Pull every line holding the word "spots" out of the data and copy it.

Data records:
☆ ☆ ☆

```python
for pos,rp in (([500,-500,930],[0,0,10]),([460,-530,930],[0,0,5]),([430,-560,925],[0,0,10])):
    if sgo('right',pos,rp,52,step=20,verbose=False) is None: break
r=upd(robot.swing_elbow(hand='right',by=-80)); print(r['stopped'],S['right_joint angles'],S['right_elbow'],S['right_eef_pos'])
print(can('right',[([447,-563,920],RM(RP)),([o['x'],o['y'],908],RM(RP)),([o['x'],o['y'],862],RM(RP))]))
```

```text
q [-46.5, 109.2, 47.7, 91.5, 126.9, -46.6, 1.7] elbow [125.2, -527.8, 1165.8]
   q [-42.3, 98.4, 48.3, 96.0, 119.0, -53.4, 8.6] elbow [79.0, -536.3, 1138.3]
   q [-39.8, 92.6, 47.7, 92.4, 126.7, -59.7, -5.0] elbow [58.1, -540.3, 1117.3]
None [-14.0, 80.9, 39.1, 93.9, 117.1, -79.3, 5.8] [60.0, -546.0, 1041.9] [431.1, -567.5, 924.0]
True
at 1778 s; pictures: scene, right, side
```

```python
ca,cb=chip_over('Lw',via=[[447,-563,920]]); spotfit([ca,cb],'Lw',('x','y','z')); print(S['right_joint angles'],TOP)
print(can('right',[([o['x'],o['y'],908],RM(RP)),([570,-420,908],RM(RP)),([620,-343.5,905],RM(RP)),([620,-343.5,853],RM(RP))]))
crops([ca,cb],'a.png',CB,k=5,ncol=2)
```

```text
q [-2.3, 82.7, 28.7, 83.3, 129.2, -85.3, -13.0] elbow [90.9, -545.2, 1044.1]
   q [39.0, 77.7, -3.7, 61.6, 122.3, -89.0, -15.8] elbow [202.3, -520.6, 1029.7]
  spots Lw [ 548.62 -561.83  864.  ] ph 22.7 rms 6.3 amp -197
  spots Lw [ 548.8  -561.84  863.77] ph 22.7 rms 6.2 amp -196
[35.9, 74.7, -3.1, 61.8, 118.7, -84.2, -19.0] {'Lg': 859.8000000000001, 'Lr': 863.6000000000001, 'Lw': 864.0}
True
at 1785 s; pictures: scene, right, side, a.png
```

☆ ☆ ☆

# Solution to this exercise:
  spots Lw [ 548.62 -561.83  864.  ] ph 22.7 rms 6.3 amp -197
  spots Lw [ 548.8  -561.84  863.77] ph 22.7 rms 6.2 amp -196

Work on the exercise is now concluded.